First you have to go through; and while you do, while you’re struggling with the first raw realisation of the degree to which you’ve f***ed (things) up, in one of the louder or quieter crises of adult life, there is no resolution to be had, no comfy scheme of order to hold on to. The essence of the experience I’m trying to talk about in this chapter is that it’s chaotic. You stop making sense to yourself. You find that you aren’t what you thought you were, but something much more multiple and mysterious and self-subverting, and this discovery doesn’t propel you to a new understanding of things, it propels you into a state where you don’t understand anything at all. Unable to believe the comfortable things you used to believe about yourself, you entertain a sequence of changing caricatures as your self-image. By turns your reflection in the mirror of your imagination nonsensically grins, scowls, howls, yawns, gazes back inert as a lump of putty: decomposes into pixels that have forgotten the reason for their mutual attachment. Here is a description of the state from a Hebrew poem 2,600 years old: ‘I am poured out like water, and all my bones are out of joint; my heart is like wax; it is melted in the midst of my bowels.’
For what do we do with the knowledge that we’ve f***ed up, that we no longer make sense to ourselves? Turn to face each other, for a start. A community of acknowledged f***-ups ought at least in theory to be kinder to one another. And there are things we can use our imperfection for, once we admit it: structures that can be built from unreliable parts and yet be reliable themselves, like the constitutional order of the American republic, or the scientific method, or the internet. But there’s a limit to what we can do for each other, a limit to how much of each other’s HPtFtU we can ever manage to bear – even just to bear to hear about – while it often feels as if there’s no limit to how far or how long the ripples of our multitudinous f***-ups can keep travelling, or how intricately they can go on colliding and encroaching and causing collateral damage in other lives. Think of the consequences of John Newton’s HPtFtU, still fresh and vigorous after two hundred years. In this case, and in plenty of others where the harm is ongoing, it wouldn’t even be right to ask for help with the aftermath of doing the harm. Should John Newton’s victims have been asked to make him feel better about what he’d done to them? I think not. We have to attend to justice as well as mercy, and we’re finite creatures, with limited powers to make good what’s been broken. With the best will in the world, we can’t always take the weight of other people’s bad stuff, we can’t often lean in and lift it off them. The crack in everything is here to stay. So one thing we do instead, when we’ve f***ed up, when we no longer make sense to ourselves, is to turn towards the space where the possibility exists that there might be someone to hear us who is not one of the parties to our endless, million-sided, multigenerational suit against each other. To turn towards a space in which there is quite possibly no one – in which, we think as we find ourselves doing it, that there probably is no one. And we say: Hello? Hello? I don’t think I can stand this any more. I don’t think I can bear it. Not another night like last night. Not another morning like this morning. Hello? A little help in here, please?
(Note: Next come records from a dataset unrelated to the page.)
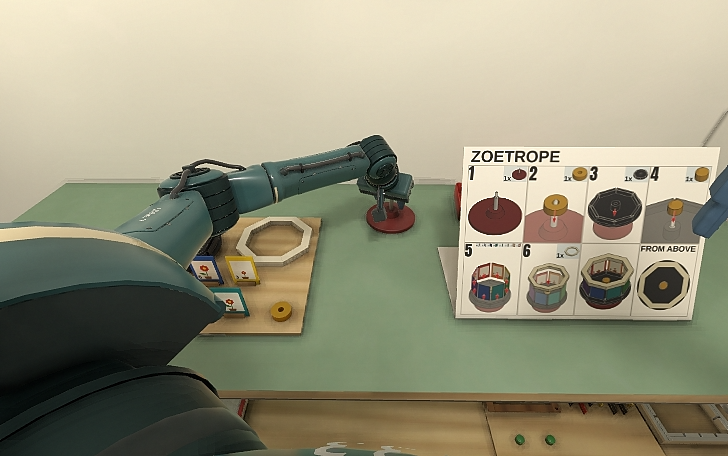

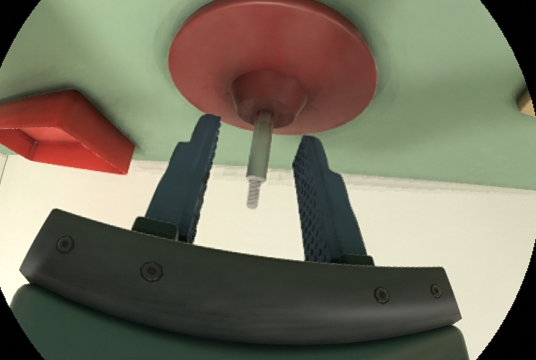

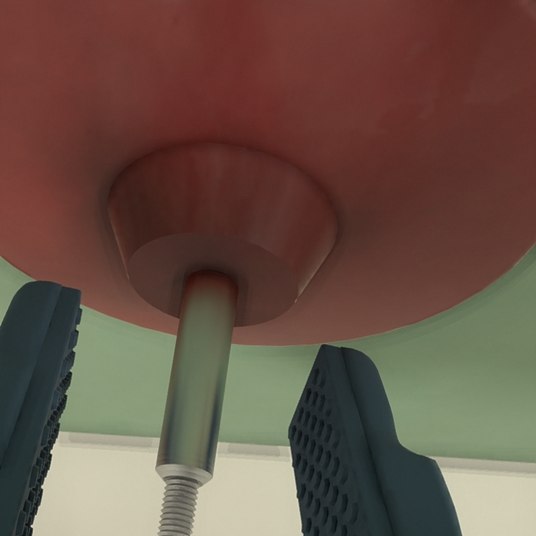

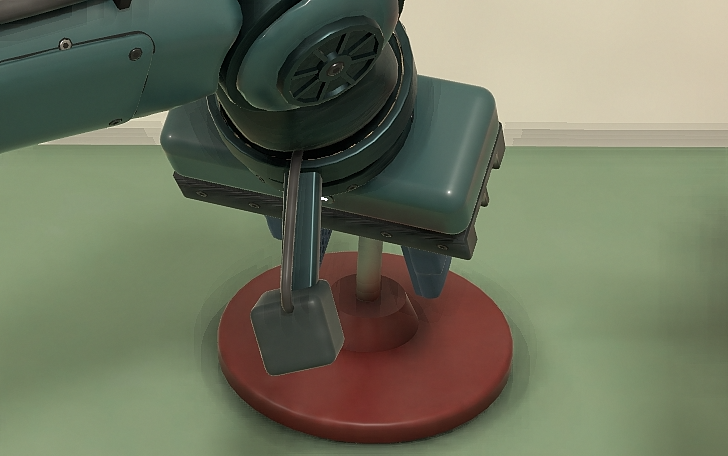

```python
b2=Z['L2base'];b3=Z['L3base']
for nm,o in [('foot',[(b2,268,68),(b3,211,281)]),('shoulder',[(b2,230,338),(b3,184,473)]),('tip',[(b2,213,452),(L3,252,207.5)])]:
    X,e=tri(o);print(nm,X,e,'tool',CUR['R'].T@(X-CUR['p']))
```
This sort of anthropology – this understanding of the human condition – this experience – is not uncommon, nor is it beyond the reach of the modern atheist – this reminded me of a David Foster Wallace essay on movie director David Lynch, David Lynch Keeps His Head, which is one of the essays in A Supposedly Fun Thing I’ll Never Do Again: Essays and Arguments.
“I’m going to claim that evil is what David Lynch’s movies are essentially about, and that Lynch’s explorations of human beings’ various relationships to evil are, if idiosyncratic and Expressionistic, nevertheless sensitive and insightful and true. I’m going to submit that the real “moral problem” a lot of us cinéastes have with Lynch is that we find his truths morally uncomfortable, and that we do not like, when watching movies, to be made uncomfortable.
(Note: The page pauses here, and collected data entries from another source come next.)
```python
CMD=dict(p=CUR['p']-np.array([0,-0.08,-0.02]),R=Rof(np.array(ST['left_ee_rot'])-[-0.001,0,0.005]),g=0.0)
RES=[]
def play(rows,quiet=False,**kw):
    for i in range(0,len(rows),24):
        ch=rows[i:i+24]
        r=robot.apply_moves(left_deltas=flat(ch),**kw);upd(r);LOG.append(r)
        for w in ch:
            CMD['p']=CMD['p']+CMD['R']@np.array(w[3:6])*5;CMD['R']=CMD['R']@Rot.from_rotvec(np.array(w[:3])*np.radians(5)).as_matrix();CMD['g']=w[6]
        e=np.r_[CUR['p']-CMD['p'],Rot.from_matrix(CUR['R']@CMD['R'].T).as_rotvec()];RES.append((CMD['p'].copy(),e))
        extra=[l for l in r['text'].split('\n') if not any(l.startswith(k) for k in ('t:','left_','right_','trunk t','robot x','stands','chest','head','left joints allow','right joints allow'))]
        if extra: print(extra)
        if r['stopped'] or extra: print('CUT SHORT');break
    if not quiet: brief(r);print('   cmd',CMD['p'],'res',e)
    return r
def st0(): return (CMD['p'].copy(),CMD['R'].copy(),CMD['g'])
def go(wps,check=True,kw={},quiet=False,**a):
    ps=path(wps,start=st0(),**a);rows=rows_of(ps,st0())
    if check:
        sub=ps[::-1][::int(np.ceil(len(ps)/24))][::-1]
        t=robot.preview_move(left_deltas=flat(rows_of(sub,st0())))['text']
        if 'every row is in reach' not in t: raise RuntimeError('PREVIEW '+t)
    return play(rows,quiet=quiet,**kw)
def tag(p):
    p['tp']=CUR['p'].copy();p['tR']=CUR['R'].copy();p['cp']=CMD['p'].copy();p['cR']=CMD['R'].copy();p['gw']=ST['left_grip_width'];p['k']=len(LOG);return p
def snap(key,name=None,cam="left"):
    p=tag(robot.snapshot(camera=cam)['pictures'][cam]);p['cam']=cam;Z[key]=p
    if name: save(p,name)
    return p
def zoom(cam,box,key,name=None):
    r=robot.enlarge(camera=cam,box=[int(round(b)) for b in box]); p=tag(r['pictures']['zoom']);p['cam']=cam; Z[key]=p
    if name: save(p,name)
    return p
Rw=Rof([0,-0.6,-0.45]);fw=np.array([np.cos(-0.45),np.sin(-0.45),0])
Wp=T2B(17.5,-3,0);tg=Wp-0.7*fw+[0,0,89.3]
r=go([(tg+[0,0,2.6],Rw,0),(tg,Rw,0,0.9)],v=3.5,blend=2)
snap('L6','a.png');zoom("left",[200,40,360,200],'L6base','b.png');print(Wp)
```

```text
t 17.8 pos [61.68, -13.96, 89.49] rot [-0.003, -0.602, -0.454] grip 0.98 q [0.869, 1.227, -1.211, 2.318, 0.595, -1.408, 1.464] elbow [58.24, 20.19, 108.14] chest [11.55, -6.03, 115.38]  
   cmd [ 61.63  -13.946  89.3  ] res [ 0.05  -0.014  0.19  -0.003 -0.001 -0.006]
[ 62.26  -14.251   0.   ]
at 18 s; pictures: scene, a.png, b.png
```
The fact is that David Lynch treats the subject of evil better than just about anybody else making movies today—better and also differently. His movies aren’t anti-moral, but they are definitely anti-formulaic. Evil-ridden though his filmic world is, please notice that responsibility for evil never in his films devolves easily onto greedy corporations or corrupt politicians or faceless serial kooks. Lynch is not interested in the devolution of responsibility, and he’s not interested in moral judgments of characters. Rather, he’s interested in the psychic spaces in which people are capable of evil. He is interested in Darkness. And Darkness, in David Lynch’s movies, always wears more than one face. Darkness is in everything, all the time—not “lurking below” or “lying in wait” or “hovering on the horizon”: evil is here, right now. And so are Light, love, redemption (since these phenomena are also, in Lynch’s work, forces and spirits), etc. In fact, in a Lynchian moral scheme it doesn’t make much sense to talk about either Darkness or about Light in isolation from its opposite. It’s not just that evil is “implied by” good or Darkness by Light or whatever, but that the evil stuff is contained within the good stuff, encoded in it.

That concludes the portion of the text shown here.